Besides, the conventional microwave dividing device only provides
one-to-two effect in one level, so many levels of microwave
dividing devices are needed to satisfy the requirement of the large
area of the plasma processes in practice.
SUMMARY OF THE INVENTION
[0011] A scope of the invention is to provide a microwave supplying
apparatus for providing a large-area and uniform microwave field to
solve the above-mention problem.
[0012] According to an embodiment, the microwave supplying
apparatus of the invention includes a microwave generator, a first
power divider, a second power divider, a first waveguide, and a
second waveguide. The input terminal of the first power divider is
connected to the microwave generator, and the first power divider
has a first output terminal and a second output terminal arranged
along a first direction. The input terminal of the second power
divider is connected to the first output terminal, and the second
power divider has a third output terminal and a fourth output
terminal arranged along the second direction. The first direction
is substantially perpendicular to the second direction. The first
waveguide is connected to the third output terminal and the second
waveguide is connected to the fourth output terminal.
[0013] In the embodiment, the microwave generated by the microwave
generator is outputted by the first output terminal and the second
output terminal through the first power divider. The second power
divider receives the microwave from the first output terminal and
the further divides the microwave, and then the third output
terminal and the fourth output terminal output microwaves.

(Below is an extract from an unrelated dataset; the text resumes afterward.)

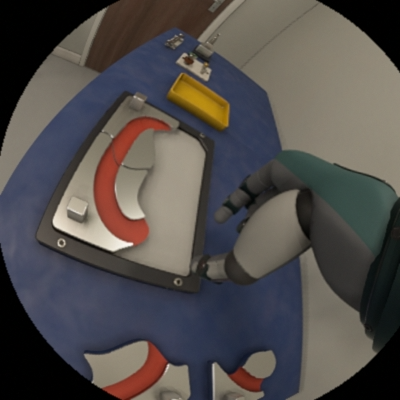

The
first waveguide connected to the third output terminal and the
second wave guide connected to the fourth output terminal receive
the microwave and then output microwave fields, wherein the
microwave fields outputted by the two waveguides have the
approximate intensity distributions.
[0014] Another scope of the invention is to provide a microwave
plasma system for providing a large-area and uniform microwave
field to solve the above-mention problem.
[0015] According to an embodiment, the microwave plasma system
includes a microwave supplying apparatus connected to a chamber of
the microwave plasma system, wherein the chamber can contain the
plasma gas. The plasma gas contained in the chamber could be
ionized by the large-area and uniform microwave field supplied by
the microwave supplying apparatus to form large-area and uniform
plasma.
[0016] In the embodiment, the microwave supplying apparatus
includes a microwave generator, a first power divider, a second
power divider, a first waveguide, and a second waveguide. The input
terminal of the first power divider is connected to the microwave
generator, and the first power divider has a first output terminal
and a second output terminal arranged along a first direction. The
input terminal of the second power divider is connected to the
first output terminal, and the second power divider has a third
output terminal and a fourth output terminal arranged along the
second direction. The first direction is substantially
perpendicular to the second direction. The first waveguide is
connected to the third output terminal and the second waveguide is
connected to the fourth output terminal. Besides, the first
waveguide and the second waveguide are connected to the
chamber.
[0017] The microwave generated by the microwave generator could be
transmitted to the first waveguide and the second waveguide through
the first power divider and the second power divider, and the first
waveguide and the second waveguide could respectively output the
microwave fields with approximate intensity distributions to ionize
the plasma gas to form the plasma.
[0018] Another scope of the invention is to provide a power divider
for the microwave supplying apparatus. The microwave supplying
apparatus can provide a large-area and uniform microwave field
through the power divider.
[0019] According to an embodiment, the power divider of the
invention can include a first guide tube, a second guide tube, a
third guide tube, and a fourth guide tube. The first guide tube
could be connected to the microwave generator of the microwave
supplying apparatus to receive the microwave generated by the
microwave generator. The second guide tube has a central part, a
first terminal, and a second terminal. The first guide tube is
connected to the central part of the second guide tube, and the
first guide tube is substantially perpendicular to the second guide
tube. The third guide tube and the fourth guide tube are
respectively connected to the first terminal and the second
terminal of the second guide tube, and the third guide tube and the
fourth guide tube are substantially to the second guide tube.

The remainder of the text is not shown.